L'expansion spectaculaire du système pénitentiaire au cours des quatre dernières décennies a eu divers effets troublants, en particulier sur les communautés de couleur défavorisées qui ont subi le plus lourd fardeau de ces politiques. Les personnes de couleur, en particulier les Afro-Américains, sont surreprésentées à chaque étape du système de justice pénale de Virginie. Bien qu'ils représentent moins de 20% de la population générale, les Noirs sont arrêtés à près de 3 fois le taux des Blancs. Les Afro-Américains sont incarcérés à 6 fois le taux des Blancs.
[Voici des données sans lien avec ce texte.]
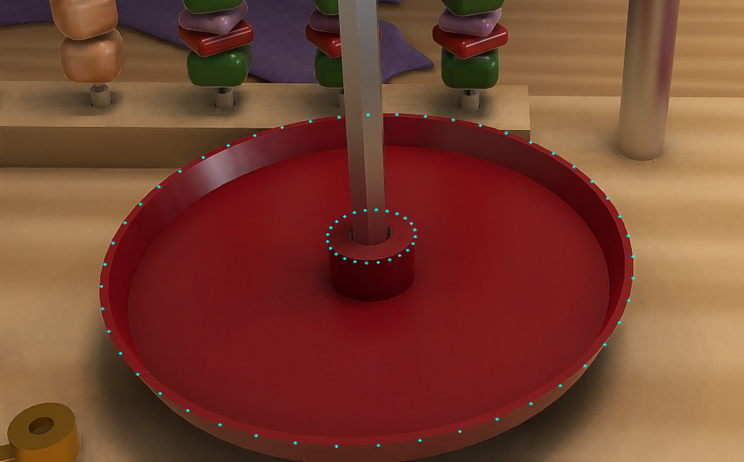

Enfin, il y a la question du coût. L'expansion de l'incarcération a également produit un grave déséquilibre dans notre approche de la sécurité publique, en vertu de laquelle des dépenses fiscales records ont été ciblées à l'arrière du système de justice pénale,
au détriment des investissements dans la prévention du crime, les programmes de traitement de la toxicomanie et le soutien à des initiatives plus efficaces pour aider les forces de l'ordre et les tribunaux à promouvoir une stratégie plus large de sécurité publique. Selon son propre témoignage dans un rapport gouvernemental récent, la Virginie a une population carcérale de plus en plus coûteuse qui est préoccupante. Les coûts s'accélèrent en raison de son segment de détenus vieillissant ainsi que de sa politique de libération humanitaire extrêmement restrictive pour les personnes incarcérées atteintes de maladies en phase terminale.

Figure 3.

Les structures de détermination de la peine qui obligent les juges à imposer des peines d'années fondées sur des minimums prescrits par la loi ne se sont pas avérées être une stratégie efficace de lutte contre la criminalité; au contraire, ils ont exacerbé les disparités raciales, contribué à une population carcérale gonflée et imposé un fardeau financier injustifiable à l’État – et en fin de compte à ses citoyens – pour héberger des individus, dans la plupart des cas, dépassant de loin ce qui est nécessaire à la sécurité publique.